EUROSERVER: Share-anything scale-out micro-server design

This paper provides a snapshot summary of the trends in the area of micro-server development and their application in the broader enterprise and cloud markets. Focusing on the technology aspects, we provide an understanding of these trends and specifically the differentiation and uniqueness of the approach being adopted by the EUROSERVER FP7 project. The unique technical contributions of EUROSERVER range from the fundamental system compute unit design architecture, through to the implementation approach both at the chiplet nanotechnological integration, and the everything-close physical form factor. Furthermore, we offer optimizations at the virtualisation layer to exploit the unique hardware features, and other framework optimizations, including exploiting the hardware capabilities at the run-time system and application layers.

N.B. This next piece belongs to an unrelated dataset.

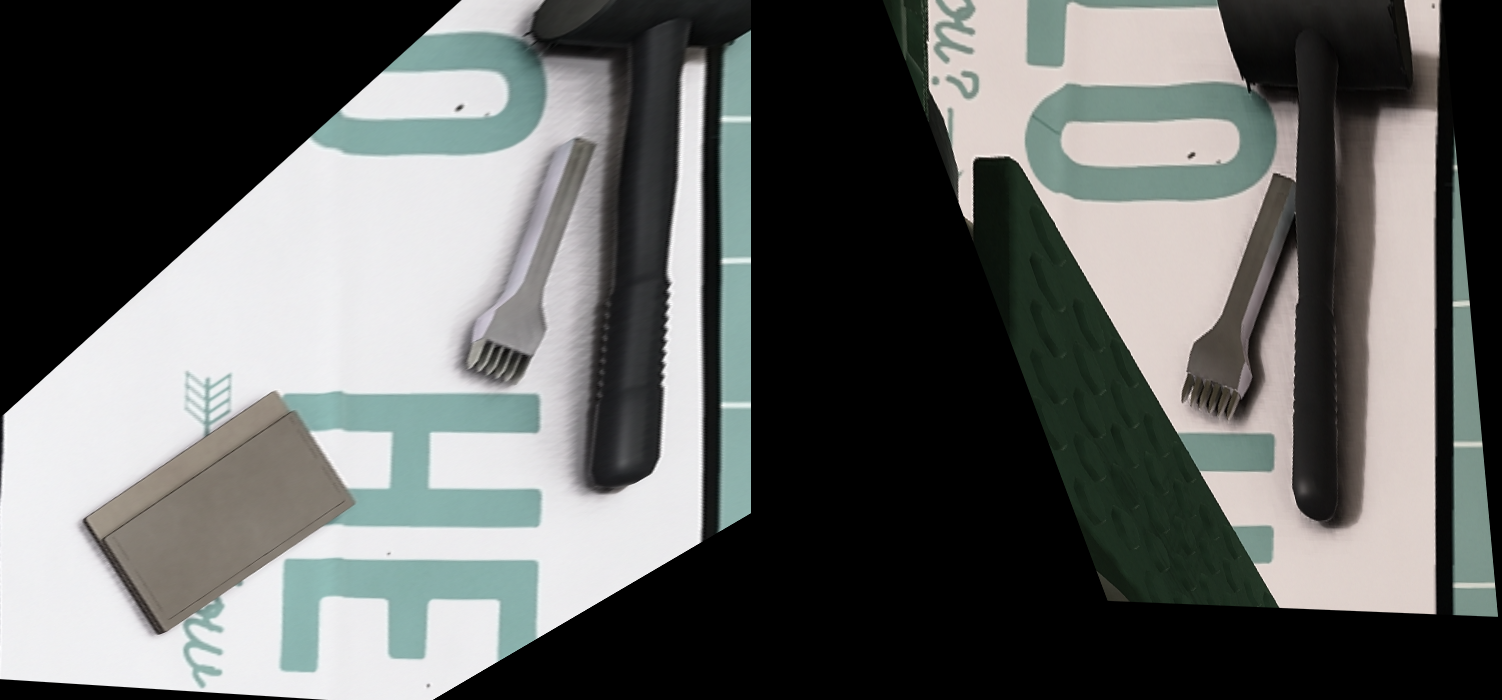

Exploring interconnect energy savings under east-west traffic pattern of mapreduce clusters

An important challenge of modern data centers is to reduce energy consumption, of which a substantial proportion is due to the network. Energy Efficient Ethernet (EEE) is a recent standard that aims to reduce network power consumption, but current practice is to disable it in production use, since it has a poorly understood impact on real world application performance. An important application framework commonly used in modern data centers is Apache Hadoop, which implements the MapReduce programming model. This paper is the first to analyse the impact of EEE on MapReduce workloads, in terms of performance overheads and energy savings. We find that optimum energy savings are possible if the links use packet coalescing. Packet coalescing must, however, be carefully configured in order to avoid excessive performance degradation.

Controlling Network Latency in Mixed Hadoop Clusters: Do We Need Active Queue Management?

With the advent of big data, data center applications are processing vast amounts of unstructured and semi-structured data, in parallel on large clusters, across hundreds to thousands of nodes. The highest performance for these batch big data workloads is achieved using expensive network equipment with large buffers, which accommodate bursts in network traffic and allocate bandwidth fairly even when the network is congested. Throughput-sensitive big data applications are, however, often executed in the same data center as latency-sensitive workloads. For both workloads to be supported well, the network must provide both maximum throughput and low latency. Progress has been made in this direction, as modern network switches support Active Queue Management (AQM) and Explicit Congestion Notifications (ECN), both mechanisms to control the level of queue occupancy, reducing the total network latency. This paper is the first study of the effect of Active Queue Management on both throughput and latency, in the context of Hadoop and the MapReduce programming model. We give a quantitative comparison of four different approaches for controlling buffer occupancy and latency: RED and CoDel, both standalone and also combined with ECN and DCTCP network protocol, and identify the AQM configurations that maintain Hadoop execution time gains from larger buffers within 5%, while reducing network packet latency caused by bufferbloat by up to 85%. Finally, we provide recommendations to administrators of Hadoop clusters as to how to improve latency without degrading the throughput of batch big data workloads.